Commodity Frontiers of the 19th-Century Qing Empire: Sino-Russian Trade, Copper Currency, and Economic Institutions

AHA Session 98
Chinese Historians in the United States 2
Friday, January 9, 2026: 10:30 AM-12:00 PM
Water Tower Parlor (Palmer House Hilton, Sixth Floor)
Chair:
Meng Zhang, Loyola Marymount University
Comment:
Meng Zhang, Loyola Marymount University

Session Abstract

Cross-border and long-distance trade in modern Eurasia was a cornerstone of the 19th-century global capitalism. For China, the long 19th century marked a period of sweeping transformation as economic structures, political agendas, and social norms adapted to domestic upheavals and international pressures. The first half of the century differed significantly from the second, as fiscal and political decentralization—spurred by the Taiping Rebellion—and the opening of treaty ports unleashed dynamic flows of commodities both within China and across its frontiers.

During this period, China’s integration into global trade networks deepened. Maritime routes linked China to Europe and the Americas, while the Sino-Russian caravan trade created overland connections through Central and Inner Asia. Existing scholarship on commodity frontiers underscores the impact of commercialization on local societies, yet critical questions remain about how the evolution of innovative business ventures reshaped China’s social structures and created massive inequalities and how individuals and communities navigated these changes.

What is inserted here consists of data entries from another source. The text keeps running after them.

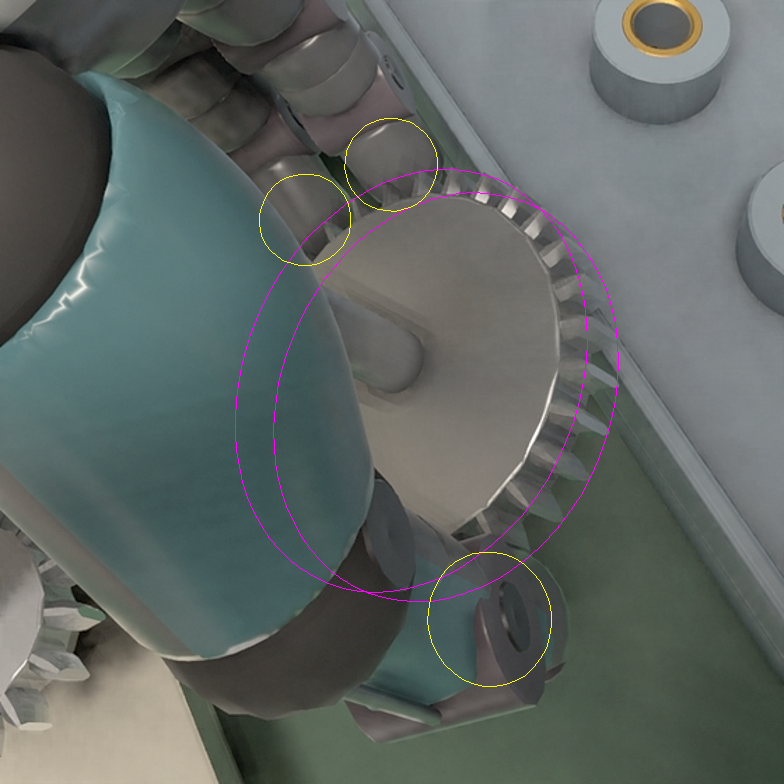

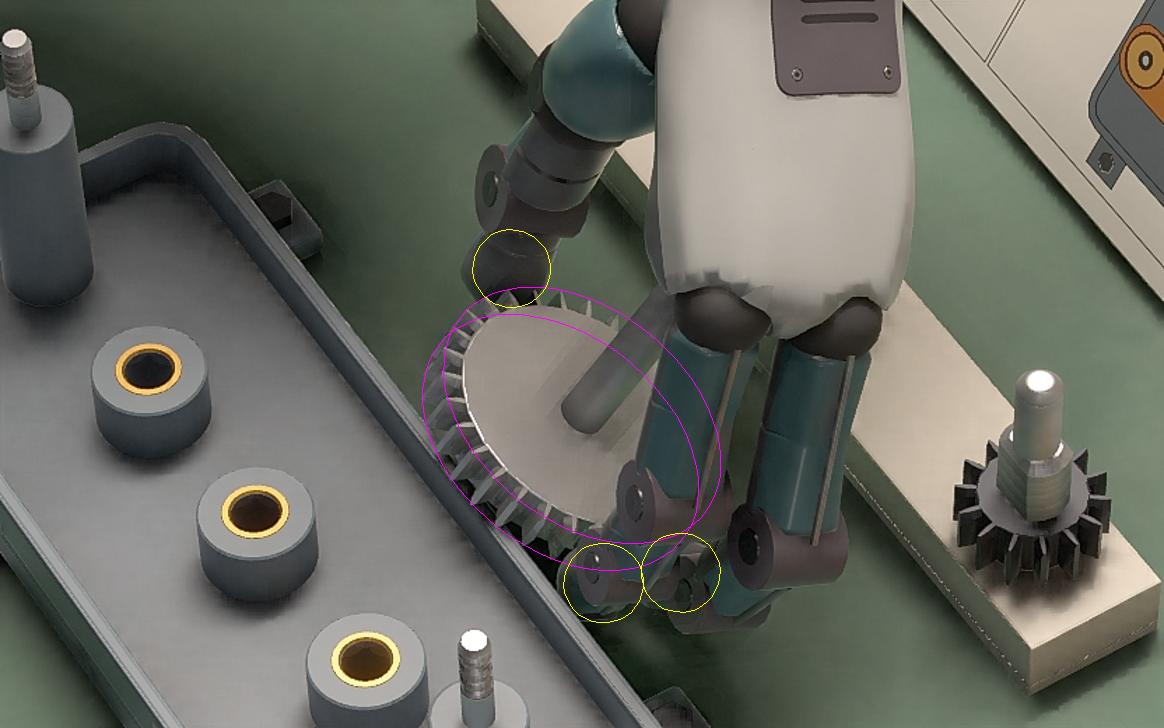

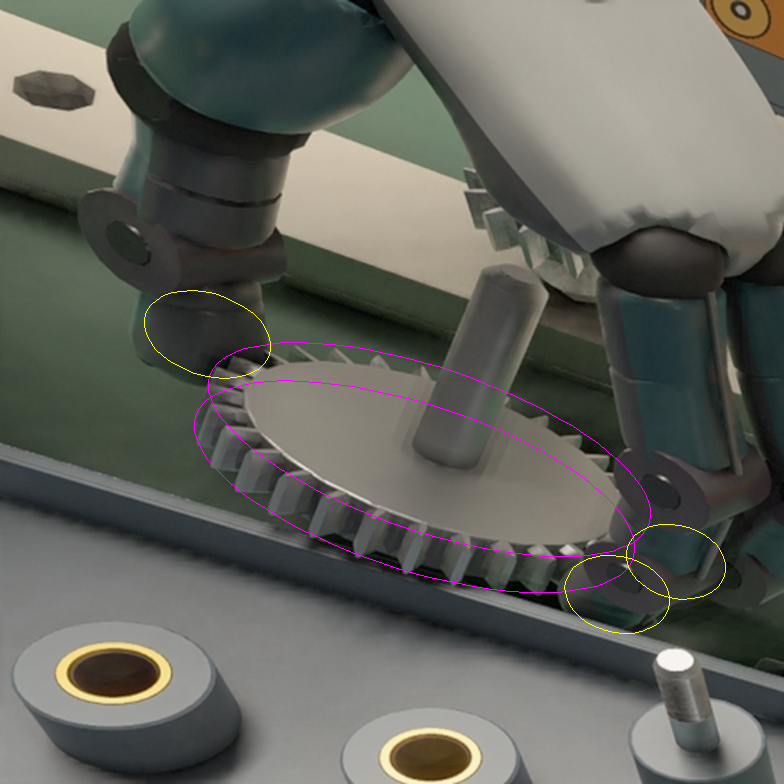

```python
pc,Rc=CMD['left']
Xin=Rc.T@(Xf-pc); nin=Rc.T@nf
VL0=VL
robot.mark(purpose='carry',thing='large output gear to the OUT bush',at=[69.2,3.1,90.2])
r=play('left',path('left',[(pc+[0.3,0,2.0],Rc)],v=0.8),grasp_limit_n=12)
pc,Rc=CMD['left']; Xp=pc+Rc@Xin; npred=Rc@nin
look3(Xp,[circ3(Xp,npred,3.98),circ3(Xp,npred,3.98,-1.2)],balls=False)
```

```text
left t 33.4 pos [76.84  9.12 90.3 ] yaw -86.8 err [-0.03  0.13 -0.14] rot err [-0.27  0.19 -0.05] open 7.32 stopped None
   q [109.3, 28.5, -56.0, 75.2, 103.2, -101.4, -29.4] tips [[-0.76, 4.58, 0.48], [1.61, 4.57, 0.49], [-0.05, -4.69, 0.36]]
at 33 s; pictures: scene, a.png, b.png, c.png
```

This panel addresses these questions by examining three pivotal commodities: the Sino-Russian trade of tea and cloth, Xinjiang's Muslim cloth institution, and the circulation of copper currency. Through these lenses, the panel explores how commodity flows transformed geopolitical relations, fostered new economic institutions, and redefined both frontier regions and China proper. By emphasizing the interconnectedness of regional economies, the panel highlights the far-reaching impacts of global trade on local practices and institutions.

The four presentations proceed chronologically to provide a cohesive narrative. Xiaoyu Gao examines the crisis of copper currency in Qing China and its destabilizing effects on the economy and social order. Between 1780 and 1850, as provincial mints produced inferior cash (which were called “mint forgeries”) and Vietnamese coins entered Chinese markets via maritime trade, Gao’s study highlights how changes in copper currency governance, rather than silver, shaped Qing monetary governance before the Opium War.

Chao Lang investigates the progressive decline of the Muslim cloth institution during the early nineteenth century, focusing on three major crises that confronted the institution. Drawing upon archival sources and travelogues, it demonstrates the profound integration of Xinjiang into the broader market, and showcases how global capitalist expansion reshaped the socio-economic landscape of the Qing Empire's Eurasian frontier.

Hekang Yang explores the rise of Tarbagatay as an overland trading port between the Qing and Russian empires, focusing on the taxation of commodities such as tea and cotton. Drawing on archival and rare book sources, it examines how trade interests shaped foreign policies and transformed frontier governance. By transplanting the Kyakhta trade model, the paper reveals how new economic institutions developed in Qing Central Asia during the age of globalization.

Lejiu Sun analyzes how the Sino-Russian tea trade enabled Russian merchants to build a trade network connecting the Chinese treaty ports of Hankou and Tianjin. It analyzes the evolution of transnational trade networks, shifting power dynamics between China, Russia, and tea industry players, and the trade’s influence on urban development. Drawing on archival and family history sources, the study employs a microhistory approach within the contexts of globalization and semi-colonial transformation.